>Great. Now give us more help (as I know you have, to the WB bond
>boycott campaign) on strategy and tactics, ok?
You folks seem to be doing fine, but let me know how I can help.
>How do we nix the
>embryonic global economic-(de)regulatory state?
Fuck with it, a la Seattle. Two, three many Seattles.
>Yah yah, good point, we do tend to talk metaphorically in all of this
>(mainly because key Jubilee North technocrats have done strange
>things like endorse the Cologne G-8 scam and unilaterally ally with
>one J. Sachs and one Pope)(the J2000 South slogan is "Nothing
>about us without us"). But the same question applies to, say, the
>process by which the African National Congress -- banned in SA
>from 1963-90 -- got the support of the int'l progressive community
>to impose sanctions on Pretoria amongst other naughty tactics, in
>spite of a myriad of distractions (especially other favoured black
>organisations) promoted by the apartheid regime, SA white liberals,
>the State Dep't and Thatcher, etc.
The ANC developed a great deal of credibility through decades as a mass movement, and through the moral force of Mandela's leadership.
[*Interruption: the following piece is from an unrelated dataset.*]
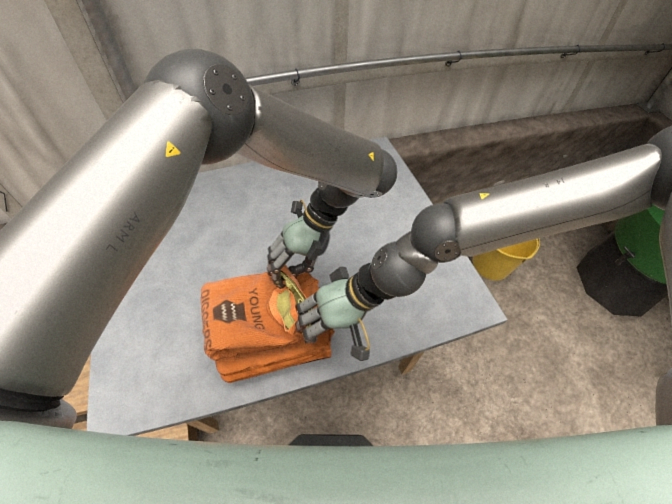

By contrast, for all their talk of "civil society," the popular base of most NGOs - even the best ones - seems rather thin.
>Well, give us your spiel if you don't like mine. With whom do you
>make solidarity and how? (Peter Waterman has a recent article on
>this problem, including a helpful typology, which I can send along if
>you like, Doug -- though I think you've seen it on e-debate.)
I think I missed that.
> > 2) Wimpy compromised reformism is worst when it derails a
> > more radical momentum. Right now, having U.S. unions
>
>A more nuanced, unit of analysis, please comrade!
Eh?
> > weighing in on
> > the WTO is a net gain; they're not derailing or deluting anything,
> > they're adding to the heat.
>
>Until that right turn away from the Seattle convention centre.
Which sucked.
> Or
>their endorsement of IMF recapitalisation last year.
Which sucked too, both in itself and for the reasoning I've heard that was behind it - that having beaten Clinton on fast track, they didn't want to humiliate him with another defeat.
>Ach man, cheeky controversy is fun, and keeps the creative juices
>flowing. Nathan will figure it out, give him time. Last year on PEN-L,
>as I recall, he was actually endorsing the Republicans' IMF
>"reform" (higher interest rates and shorter loans, just like Summers'
>new spindoctoring) until we pointed out the devil in the detail. It
>seems the problem with Yale is that you become too clever by half,
Didn't John Major, of all people, say that you could never be too clever?